202.5

2018 Va., Md. ballot measure results

WASHINGTON — A number of projects, amendments and referendums were on the ballots Tuesday night in Fairfax and Loudoun counties in Virginia, and in Montgomery and Prince George’s counties in Maryland.

In Fairfax, a public safety bond passed with more than 304,000 votes.

Shall Fairfax County, Virginia, contract a debt, borrow money, and issue bonds in the maximum aggregate principal amount of $182,000,000 to provide funds, in addition to funds from public safety facilities bonds previously authorized, to finance, including reimbursement to the County for temporary financing for, the costs of public safety facilities, including the construction, reconstruction, enlargement, renovation and equipment of civil and criminal justice facilities, police training and operational facilities and stations, fire and rescue training facilities and stations, including fire and rescue stations owned by volunteer organizations, and the acquisition of necessary land?

In Loudoun, there were questions on funding for transportation and schools.

Transportation: Shall the County of Loudoun, Virginia contract a debt and issue its general obligation capital improvement bonds in the maximum principal amount of $152,585,000 to finance, in whole or in part, the costs to design and construct Braddock Road ([Virginia] Route 659 to Royal Hunter); the costs to design and construct segments of Crosstrail Boulevard; the costs to design and construct improvements to Evergreen Mills Road (Northstar to Stone Springs); the costs to design and construct improvements to Farmwell Road (Smith Switch to Ashburn Road); the costs to design and construct Intersection Improvements throughout the County; the costs to design and construct Prentice Drive; the costs to design and construct a [Virginia] Route 9/Route 287 Roundabout; the costs to design and construct [U.S.] Route 50 Corridor Improvements; and the costs of other public road and transportation projects approved in the County’s Capital Improvement Program?

School projects: Shall the County of Loudoun, Virginia contract a debt and issue its general obligation capital improvement bonds in the maximum principal amount of $98,820,000 to finance, in whole or in part, the costs to design, construct, and equip ES-23 Dulles North Elementary School; the costs to design, construct, and equip ES-29 Dulles South Elementary School; the costs to design, construct, and equip School Security Vestibules; and the costs of other public school facilities as requested by the Loudoun County School Board?

The transportation issue passed with more than 125,000 votes. School projects passed with over 123,000 votes.
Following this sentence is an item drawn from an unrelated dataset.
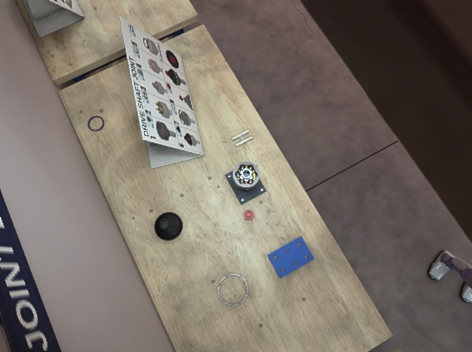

Voters in Montgomery County faced three questions on Tuesday’s ballot.

The first (A) was on redistricting.

Amend Section 104 of the County Charter to remove party central committees from the process for selecting the Redistricting Commission appointed by the Council every ten years to review the boundaries of Council districts, and providing that the Redistricting Commission must:

  • be composed of 11 County residents
    who are registered voters;
  • include at least one, but no more
    than four members of each political party
    which polled at least fifteen percent of the
    total vote cast for all candidates for the
    Council in the last preceding regular
    election; and
  • include at least one member from
    each Council district.

It passed with over 253,000 votes.

The second, B, regarded property tax limits.

Amend Section 305 of the County Charter to require an affirmative vote of all current councilmembers, rather than the specific nine votes currently required, to levy a tax on real property that will produce revenue that exceeds the annual limit on property tax revenue set in that section.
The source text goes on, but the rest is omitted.